Le archistar vedono l’architettura come un’arte
E se soprattutto non ci credono i grandi architetti. La maggior parte degli architetti più famosi al mondo non vedono una connessione fra la sostenibilità ambientale e la progettazione architettonica. “Il green e la sostenibilità non hanno nulla a che fare con l’architettura- aveva dichiarato Peter Eisenman e il Pritzker Prize Frank Gehry una volta aveva definito gli standard del green building ‘fasulli’, ritenendo ad ogni modo che il design sostenibile debba essere al centro dell’interesse degli architetti. Parole, secondo Hosey Lance, perché il lavoro di Gehry non ha nulla a che vedere con la sostenibilità ambientale.
Walt Disney Concert Hall, Frank Gehry
Se non credono nella sostenibilità, in cosa credono i grandi architetti? Si domanda Hosey Lance. Credono nella vocazione artistica. Vedono l’architettura come l’espressione artistica più astratta di tutte, come aveva ribadito Santiago Calatrava in un’intervista rilasciata lo scorso anno. E se gli architetti si sento artisti, come possiamo pensare e sperare che siano in grado di realizzare opere che rispondano alle esigenze della gente comune. Perché l’architettura dovrebbe fare questo: offrire soluzioni a chi ne ha bisogno.

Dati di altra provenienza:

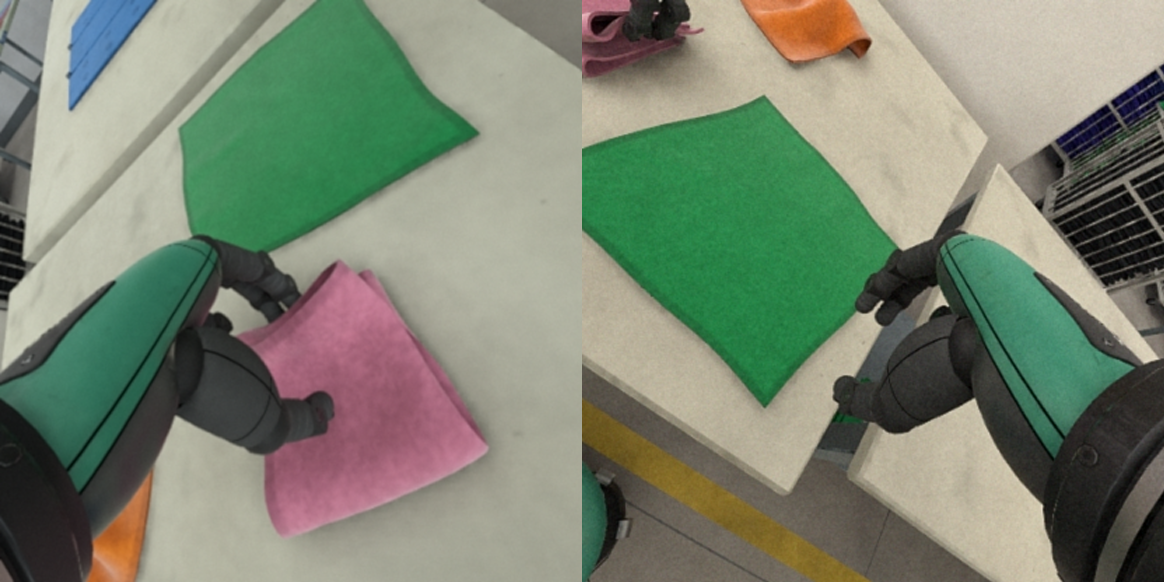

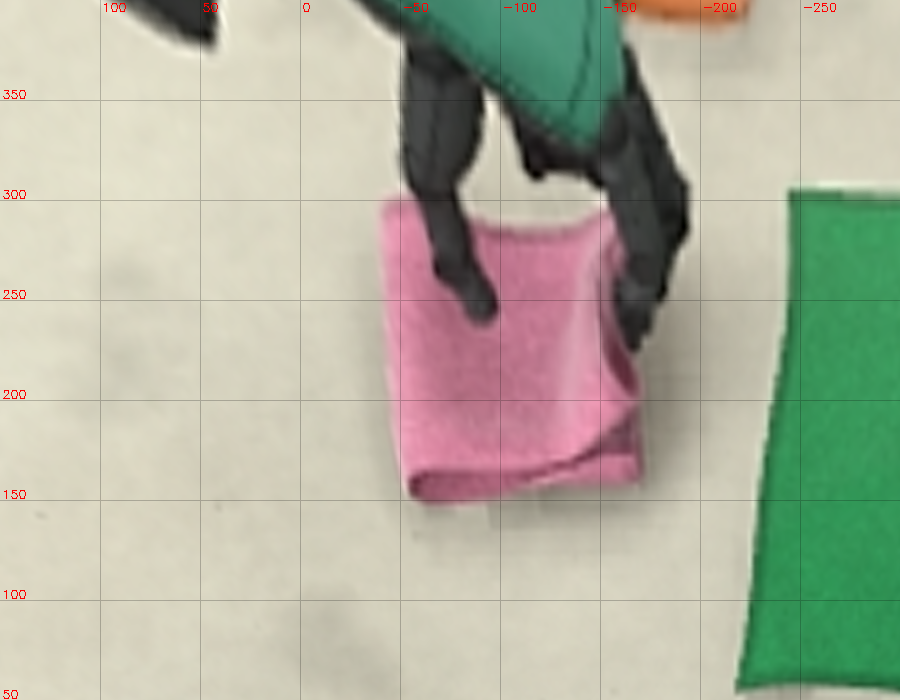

Coniugare arte e sostenibilità è possibile
Questo non vuol dire necessariamente rinunciare all’ispirazione personale e al valore estetico ma significa saperlo coniugare anche in un’ottica di ottimizzazione degli elementi per rispondere a determinati obiettivi. Coniugare arte, innovazione e conoscenza scientifica e tecnologica al fine di perseguire alcuni traguardi, come quello della sostenibilità, è possibile. Una dimostrazione, secondo Hosey, è la KfW Westarkade di Francoforte progettata dallo studio Sauerbruch Hutton. E’ una torre avveniristica dal profilo alare che consente di minimizzare l’esposizione solare a sud-ovest e di far convogliare aria e vento attraverso la superficie per favorire la ventilazione passiva.
Il risultato è uno degli edifici più eleganti ed efficienti d’Europa: consuma il 70% di energia in meno rispetto a un edificio standard. E questo senza rinunciare alla bellezza. Soltanto quando gli architetti si convinceranno del fatto che è possibile pensare alla sostenibilità ambientale senza rinunciare al fascino delle forme architettoniche allora forse, conclude Lance, potrà cambiare davvero qualcosa.